The dimensional formula shows how a derived quantity relates to fundamental units through the specific powers of those units. The dimensional formula for the derived quantity Q is Q = M^a L^b T^c; the term M^a L^b T^c is its dimensional formula, where the exponents a, b, and c are called the dimensions of the quantity.

Dimensional Constants

Physical quantities that have fixed values and possess dimensions are called dimensional constants. Examples include the gravitational constant G, Planck’s constant h, the universal gas constant R, and the speed of light in a vacuum c.

Dimensionless Quantities

An image showing dimensionless quantities

Dimensionless quantities refer to physical, chemical, or mathematical values that lack measurement units and possess a net dimension of one.
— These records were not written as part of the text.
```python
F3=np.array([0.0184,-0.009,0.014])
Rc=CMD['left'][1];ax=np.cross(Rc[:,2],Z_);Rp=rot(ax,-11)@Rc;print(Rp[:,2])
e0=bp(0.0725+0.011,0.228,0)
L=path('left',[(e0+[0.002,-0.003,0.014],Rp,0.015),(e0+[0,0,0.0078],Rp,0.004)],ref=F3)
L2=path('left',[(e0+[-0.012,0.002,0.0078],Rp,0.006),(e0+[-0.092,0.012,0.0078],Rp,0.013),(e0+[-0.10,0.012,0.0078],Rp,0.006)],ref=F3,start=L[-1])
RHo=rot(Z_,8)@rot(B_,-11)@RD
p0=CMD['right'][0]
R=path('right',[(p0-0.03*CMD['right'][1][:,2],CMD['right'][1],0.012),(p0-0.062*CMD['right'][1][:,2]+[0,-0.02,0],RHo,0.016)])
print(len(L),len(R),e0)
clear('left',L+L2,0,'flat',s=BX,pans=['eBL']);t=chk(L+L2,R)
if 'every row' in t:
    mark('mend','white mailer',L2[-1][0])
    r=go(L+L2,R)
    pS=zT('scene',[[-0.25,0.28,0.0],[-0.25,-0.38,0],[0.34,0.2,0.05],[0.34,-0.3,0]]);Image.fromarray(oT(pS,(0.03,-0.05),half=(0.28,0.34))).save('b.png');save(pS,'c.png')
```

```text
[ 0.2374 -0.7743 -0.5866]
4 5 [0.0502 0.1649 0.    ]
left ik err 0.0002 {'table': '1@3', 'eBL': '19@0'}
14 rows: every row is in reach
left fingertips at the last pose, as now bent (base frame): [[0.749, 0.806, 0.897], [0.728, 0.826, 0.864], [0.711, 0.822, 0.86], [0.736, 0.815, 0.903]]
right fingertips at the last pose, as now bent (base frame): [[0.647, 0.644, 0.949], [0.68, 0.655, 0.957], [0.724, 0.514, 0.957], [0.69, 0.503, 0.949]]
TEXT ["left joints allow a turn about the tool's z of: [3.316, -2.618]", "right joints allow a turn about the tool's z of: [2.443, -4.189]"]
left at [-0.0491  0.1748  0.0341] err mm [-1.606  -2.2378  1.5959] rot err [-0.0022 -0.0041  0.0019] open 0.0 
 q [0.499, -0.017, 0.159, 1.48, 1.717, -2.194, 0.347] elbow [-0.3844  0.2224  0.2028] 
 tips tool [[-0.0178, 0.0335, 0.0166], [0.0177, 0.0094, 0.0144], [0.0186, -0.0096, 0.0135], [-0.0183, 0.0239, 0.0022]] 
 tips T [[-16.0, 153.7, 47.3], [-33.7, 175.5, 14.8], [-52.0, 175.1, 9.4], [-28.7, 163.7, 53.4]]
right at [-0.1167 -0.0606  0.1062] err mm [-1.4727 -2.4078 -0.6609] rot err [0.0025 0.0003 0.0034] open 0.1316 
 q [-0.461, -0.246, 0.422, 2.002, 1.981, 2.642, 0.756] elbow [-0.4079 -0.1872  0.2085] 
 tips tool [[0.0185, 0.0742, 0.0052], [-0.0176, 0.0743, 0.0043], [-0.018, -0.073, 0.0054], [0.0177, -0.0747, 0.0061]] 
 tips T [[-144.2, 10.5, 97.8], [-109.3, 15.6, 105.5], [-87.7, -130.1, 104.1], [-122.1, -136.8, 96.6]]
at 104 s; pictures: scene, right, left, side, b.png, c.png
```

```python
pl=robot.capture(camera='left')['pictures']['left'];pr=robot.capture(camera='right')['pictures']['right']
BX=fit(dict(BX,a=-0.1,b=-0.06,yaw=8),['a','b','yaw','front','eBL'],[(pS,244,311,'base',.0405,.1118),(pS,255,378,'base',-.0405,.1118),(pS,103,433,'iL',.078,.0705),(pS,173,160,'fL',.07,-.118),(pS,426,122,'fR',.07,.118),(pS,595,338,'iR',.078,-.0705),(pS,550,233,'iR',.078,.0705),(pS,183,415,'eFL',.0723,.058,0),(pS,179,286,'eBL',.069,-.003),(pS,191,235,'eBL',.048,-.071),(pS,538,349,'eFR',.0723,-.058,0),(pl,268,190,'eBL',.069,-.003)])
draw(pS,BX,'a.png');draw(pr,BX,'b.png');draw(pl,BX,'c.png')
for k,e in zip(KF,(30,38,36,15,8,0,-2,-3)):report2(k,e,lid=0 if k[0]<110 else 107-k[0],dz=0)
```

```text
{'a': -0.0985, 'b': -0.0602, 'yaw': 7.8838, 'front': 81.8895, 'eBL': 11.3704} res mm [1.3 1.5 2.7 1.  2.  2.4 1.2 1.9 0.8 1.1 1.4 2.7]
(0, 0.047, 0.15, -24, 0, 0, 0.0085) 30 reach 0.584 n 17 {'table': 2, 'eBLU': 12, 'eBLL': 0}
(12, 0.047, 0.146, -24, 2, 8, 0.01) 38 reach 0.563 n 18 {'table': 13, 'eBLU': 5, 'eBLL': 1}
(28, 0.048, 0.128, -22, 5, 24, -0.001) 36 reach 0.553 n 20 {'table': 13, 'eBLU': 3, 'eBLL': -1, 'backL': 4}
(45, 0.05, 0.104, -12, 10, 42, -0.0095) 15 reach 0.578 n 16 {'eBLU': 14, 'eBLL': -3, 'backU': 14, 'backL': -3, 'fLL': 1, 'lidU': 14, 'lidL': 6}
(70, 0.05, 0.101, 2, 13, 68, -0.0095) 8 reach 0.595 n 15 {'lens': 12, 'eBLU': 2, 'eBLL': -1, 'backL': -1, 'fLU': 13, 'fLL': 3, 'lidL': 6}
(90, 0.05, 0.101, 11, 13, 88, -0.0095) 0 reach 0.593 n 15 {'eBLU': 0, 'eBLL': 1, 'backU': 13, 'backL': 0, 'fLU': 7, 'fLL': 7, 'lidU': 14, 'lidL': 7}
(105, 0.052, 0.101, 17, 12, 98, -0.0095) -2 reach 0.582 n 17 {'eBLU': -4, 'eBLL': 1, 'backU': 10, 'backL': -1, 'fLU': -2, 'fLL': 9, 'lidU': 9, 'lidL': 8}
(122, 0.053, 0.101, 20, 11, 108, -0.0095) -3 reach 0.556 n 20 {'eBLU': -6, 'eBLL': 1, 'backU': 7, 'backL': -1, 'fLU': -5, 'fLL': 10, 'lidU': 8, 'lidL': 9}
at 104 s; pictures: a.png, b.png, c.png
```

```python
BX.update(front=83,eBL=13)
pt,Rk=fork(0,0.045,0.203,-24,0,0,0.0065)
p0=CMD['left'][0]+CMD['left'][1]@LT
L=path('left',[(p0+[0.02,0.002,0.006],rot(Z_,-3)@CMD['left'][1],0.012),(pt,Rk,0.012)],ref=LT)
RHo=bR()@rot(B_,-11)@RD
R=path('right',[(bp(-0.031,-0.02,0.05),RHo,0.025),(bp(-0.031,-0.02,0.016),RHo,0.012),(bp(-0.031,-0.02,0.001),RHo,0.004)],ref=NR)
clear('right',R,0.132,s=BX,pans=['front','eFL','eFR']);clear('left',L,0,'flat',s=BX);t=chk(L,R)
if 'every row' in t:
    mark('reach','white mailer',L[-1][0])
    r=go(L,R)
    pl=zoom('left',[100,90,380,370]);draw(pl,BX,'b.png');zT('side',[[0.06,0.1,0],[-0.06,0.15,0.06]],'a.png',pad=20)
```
  • Without Units: These quantities have no dimensions and no units; they are pure numbers, such as π, e, and trigonometric functions like sin⁡θ, cos⁡θ, and tan⁡θ.
  • With Units: Some dimensionless quantities are expressed with special units, for example, angular displacement measured in radians or Joule’s constant expressed as joules per calorie.

Dimensional Variables

Quantities with dimensions whose values can vary are called dimensional variables. Common examples include velocity, acceleration, force, work, and power.

Dimensionless Variables

Dimensionless variables are physical quantities that have no dimensions and whose values can vary. Examples include specific gravity, refractive index, coefficient of friction, and Poisson’s ratio.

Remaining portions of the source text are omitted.